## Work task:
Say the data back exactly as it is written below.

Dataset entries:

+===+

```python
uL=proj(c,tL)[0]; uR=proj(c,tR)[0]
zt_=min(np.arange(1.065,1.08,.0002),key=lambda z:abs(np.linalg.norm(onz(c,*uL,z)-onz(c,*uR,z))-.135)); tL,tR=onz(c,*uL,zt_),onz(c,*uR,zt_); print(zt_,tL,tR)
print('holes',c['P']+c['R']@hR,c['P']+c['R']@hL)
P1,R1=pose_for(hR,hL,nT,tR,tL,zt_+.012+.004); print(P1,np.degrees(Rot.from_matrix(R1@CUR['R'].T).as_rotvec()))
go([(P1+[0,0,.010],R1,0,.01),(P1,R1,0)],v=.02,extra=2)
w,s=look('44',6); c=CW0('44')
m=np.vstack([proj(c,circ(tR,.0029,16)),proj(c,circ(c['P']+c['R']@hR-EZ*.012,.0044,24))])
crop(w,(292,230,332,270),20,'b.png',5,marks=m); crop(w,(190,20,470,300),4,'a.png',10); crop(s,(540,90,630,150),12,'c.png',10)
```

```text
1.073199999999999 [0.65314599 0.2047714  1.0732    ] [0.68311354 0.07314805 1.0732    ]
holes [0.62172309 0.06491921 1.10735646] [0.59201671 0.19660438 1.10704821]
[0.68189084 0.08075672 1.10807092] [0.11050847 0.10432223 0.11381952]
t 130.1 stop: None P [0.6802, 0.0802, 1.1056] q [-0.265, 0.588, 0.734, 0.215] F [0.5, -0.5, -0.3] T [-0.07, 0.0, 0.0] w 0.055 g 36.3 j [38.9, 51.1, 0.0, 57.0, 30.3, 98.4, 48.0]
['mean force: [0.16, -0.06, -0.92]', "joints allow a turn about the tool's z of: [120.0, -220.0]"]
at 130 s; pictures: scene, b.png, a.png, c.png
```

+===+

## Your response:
```python
uL=proj(c,tL)[0]; uR=proj(c,tR)[0]
zt_=min(np.arange(1.065,1.08,.0002),key=lambda z:abs(np.linalg.norm(onz(c,*uL,z)-onz(c,*uR,z))-.135)); tL,tR=onz(c,*uL,zt_),onz(c,*uR,zt_); print(zt_,tL,tR)
print('holes',c['P']+c['R']@hR,c['P']+c['R']@hL)
P1,R1=pose_for(hR,hL,nT,tR,tL,zt_+.012+.004); print(P1,np.degrees(Rot.from_matrix(R1@CUR['R'].T).as_rotvec()))
go([(P1+[0,0,.010],R1,0,.01),(P1,R1,0)],v=.02,extra=2)
w,s=look('44',6); c=CW0('44')
m=np.vstack([proj(c,circ(tR,.0029,16)),proj(c,circ(c['P']+c['R']@hR-EZ*.012,.0044,24))])
crop(w,(292,230,332,270),20,'b.png',5,marks=m); crop(w,(190,20,470,300),4,'a.png',10); crop(s,(540,90,630,150),12,'c.png',10)
```

```text
1.073199999999999 [0.65314599 0.2047714  1.0732    ] [0.68311354 0.07314805 1.0732    ]
holes [0.62172309 0.06491921 1.10735646] [0.59201671 0.19660438 1.10704821]
[0.68189084 0.08075672 1.10807092] [0.11050847 0.10432223 0.11381952]
t 130.1 stop: None P [0.6802, 0.0802, 1.1056] q [-0.265, 0.588, 0.734, 0.215] F [0.5, -0.5, -0.3] T [-0.07, 0.0, 0.0] w 0.055 g 36.3 j [38.9, 51.1, 0.0, 57.0, 30.3, 98.4, 48.0]
['mean force: [0.16, -0.06, -0.92]', "joints allow a turn about the tool's z of: [120.0, -220.0]"]
at 130 s; pictures: scene, b.png, a.png, c.png
```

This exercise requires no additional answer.